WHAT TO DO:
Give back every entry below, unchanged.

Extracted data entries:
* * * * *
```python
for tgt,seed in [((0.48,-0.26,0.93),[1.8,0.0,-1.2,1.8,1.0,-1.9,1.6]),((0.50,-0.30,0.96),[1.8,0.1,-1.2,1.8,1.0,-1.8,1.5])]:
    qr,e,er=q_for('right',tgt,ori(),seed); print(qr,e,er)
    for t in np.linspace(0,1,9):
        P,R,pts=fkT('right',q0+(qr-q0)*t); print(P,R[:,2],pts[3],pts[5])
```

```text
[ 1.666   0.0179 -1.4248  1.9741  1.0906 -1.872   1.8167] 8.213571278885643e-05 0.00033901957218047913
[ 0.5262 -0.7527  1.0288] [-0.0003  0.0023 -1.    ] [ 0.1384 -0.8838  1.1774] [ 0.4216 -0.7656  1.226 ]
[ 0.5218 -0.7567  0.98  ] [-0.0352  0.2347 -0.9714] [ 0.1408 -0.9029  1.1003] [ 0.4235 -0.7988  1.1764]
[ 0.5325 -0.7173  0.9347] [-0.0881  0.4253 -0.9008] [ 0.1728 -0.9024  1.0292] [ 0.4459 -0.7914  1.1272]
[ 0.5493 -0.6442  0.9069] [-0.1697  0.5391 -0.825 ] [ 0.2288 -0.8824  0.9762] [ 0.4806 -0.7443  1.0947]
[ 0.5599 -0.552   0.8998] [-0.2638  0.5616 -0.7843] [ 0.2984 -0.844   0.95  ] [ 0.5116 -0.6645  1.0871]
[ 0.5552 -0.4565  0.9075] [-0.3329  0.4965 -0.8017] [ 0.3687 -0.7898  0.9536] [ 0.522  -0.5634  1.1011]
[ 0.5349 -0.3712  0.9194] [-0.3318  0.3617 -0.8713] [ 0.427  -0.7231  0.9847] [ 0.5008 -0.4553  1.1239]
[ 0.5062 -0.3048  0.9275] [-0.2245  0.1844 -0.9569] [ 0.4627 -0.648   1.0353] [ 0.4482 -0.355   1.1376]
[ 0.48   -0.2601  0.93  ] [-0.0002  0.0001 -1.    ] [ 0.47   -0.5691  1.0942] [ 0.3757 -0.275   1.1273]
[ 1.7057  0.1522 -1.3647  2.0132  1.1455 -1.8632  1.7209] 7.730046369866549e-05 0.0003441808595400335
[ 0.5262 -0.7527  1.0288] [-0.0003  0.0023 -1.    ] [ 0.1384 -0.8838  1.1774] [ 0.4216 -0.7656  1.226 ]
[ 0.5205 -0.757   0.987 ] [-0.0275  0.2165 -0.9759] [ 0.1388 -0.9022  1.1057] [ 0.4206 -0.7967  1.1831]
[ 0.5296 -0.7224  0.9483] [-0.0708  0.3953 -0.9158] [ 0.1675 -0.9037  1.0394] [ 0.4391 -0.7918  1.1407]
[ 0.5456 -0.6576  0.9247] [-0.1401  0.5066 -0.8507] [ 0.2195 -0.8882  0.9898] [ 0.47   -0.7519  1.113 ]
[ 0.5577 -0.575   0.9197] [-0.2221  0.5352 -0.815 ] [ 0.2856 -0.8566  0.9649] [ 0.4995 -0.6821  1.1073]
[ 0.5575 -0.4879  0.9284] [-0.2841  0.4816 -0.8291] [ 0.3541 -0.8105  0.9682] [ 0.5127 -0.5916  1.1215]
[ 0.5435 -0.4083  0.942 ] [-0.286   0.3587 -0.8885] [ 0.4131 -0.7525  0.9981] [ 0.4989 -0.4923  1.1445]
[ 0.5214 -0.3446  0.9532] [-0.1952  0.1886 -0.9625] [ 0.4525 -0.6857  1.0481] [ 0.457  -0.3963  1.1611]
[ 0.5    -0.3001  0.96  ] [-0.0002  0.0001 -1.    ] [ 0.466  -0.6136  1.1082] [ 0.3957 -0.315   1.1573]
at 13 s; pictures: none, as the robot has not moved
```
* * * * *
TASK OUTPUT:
```python
for tgt,seed in [((0.48,-0.26,0.93),[1.8,0.0,-1.2,1.8,1.0,-1.9,1.6]),((0.50,-0.30,0.96),[1.8,0.1,-1.2,1.8,1.0,-1.8,1.5])]:
    qr,e,er=q_for('right',tgt,ori(),seed); print(qr,e,er)
    for t in np.linspace(0,1,9):
        P,R,pts=fkT('right',q0+(qr-q0)*t); print(P,R[:,2],pts[3],pts[5])
```

```text
[ 1.666   0.0179 -1.4248  1.9741  1.0906 -1.872   1.8167] 8.213571278885643e-05 0.00033901957218047913
[ 0.5262 -0.7527  1.0288] [-0.0003  0.0023 -1.    ] [ 0.1384 -0.8838  1.1774] [ 0.4216 -0.7656  1.226 ]
[ 0.5218 -0.7567  0.98  ] [-0.0352  0.2347 -0.9714] [ 0.1408 -0.9029  1.1003] [ 0.4235 -0.7988  1.1764]
[ 0.5325 -0.7173  0.9347] [-0.0881  0.4253 -0.9008] [ 0.1728 -0.9024  1.0292] [ 0.4459 -0.7914  1.1272]
[ 0.5493 -0.6442  0.9069] [-0.1697  0.5391 -0.825 ] [ 0.2288 -0.8824  0.9762] [ 0.4806 -0.7443  1.0947]
[ 0.5599 -0.552   0.8998] [-0.2638  0.5616 -0.7843] [ 0.2984 -0.844   0.95  ] [ 0.5116 -0.6645  1.0871]
[ 0.5552 -0.4565  0.9075] [-0.3329  0.4965 -0.8017] [ 0.3687 -0.7898  0.9536] [ 0.522  -0.5634  1.1011]
[ 0.5349 -0.3712  0.9194] [-0.3318  0.3617 -0.8713] [ 0.427  -0.7231  0.9847] [ 0.5008 -0.4553  1.1239]
[ 0.5062 -0.3048  0.9275] [-0.2245  0.1844 -0.9569] [ 0.4627 -0.648   1.0353] [ 0.4482 -0.355   1.1376]
[ 0.48   -0.2601  0.93  ] [-0.0002  0.0001 -1.    ] [ 0.47   -0.5691  1.0942] [ 0.3757 -0.275   1.1273]
[ 1.7057  0.1522 -1.3647  2.0132  1.1455 -1.8632  1.7209] 7.730046369866549e-05 0.0003441808595400335
[ 0.5262 -0.7527  1.0288] [-0.0003  0.0023 -1.    ] [ 0.1384 -0.8838  1.1774] [ 0.4216 -0.7656  1.226 ]
[ 0.5205 -0.757   0.987 ] [-0.0275  0.2165 -0.9759] [ 0.1388 -0.9022  1.1057] [ 0.4206 -0.7967  1.1831]
[ 0.5296 -0.7224  0.9483] [-0.0708  0.3953 -0.9158] [ 0.1675 -0.9037  1.0394] [ 0.4391 -0.7918  1.1407]
[ 0.5456 -0.6576  0.9247] [-0.1401  0.5066 -0.8507] [ 0.2195 -0.8882  0.9898] [ 0.47   -0.7519  1.113 ]
[ 0.5577 -0.575   0.9197] [-0.2221  0.5352 -0.815 ] [ 0.2856 -0.8566  0.9649] [ 0.4995 -0.6821  1.1073]
[ 0.5575 -0.4879  0.9284] [-0.2841  0.4816 -0.8291] [ 0.3541 -0.8105  0.9682] [ 0.5127 -0.5916  1.1215]
[ 0.5435 -0.4083  0.942 ] [-0.286   0.3587 -0.8885] [ 0.4131 -0.7525  0.9981] [ 0.4989 -0.4923  1.1445]
[ 0.5214 -0.3446  0.9532] [-0.1952  0.1886 -0.9625] [ 0.4525 -0.6857  1.0481] [ 0.457  -0.3963  1.1611]
[ 0.5    -0.3001  0.96  ] [-0.0002  0.0001 -1.    ] [ 0.466  -0.6136  1.1082] [ 0.3957 -0.315   1.1573]
at 13 s; pictures: none, as the robot has not moved
```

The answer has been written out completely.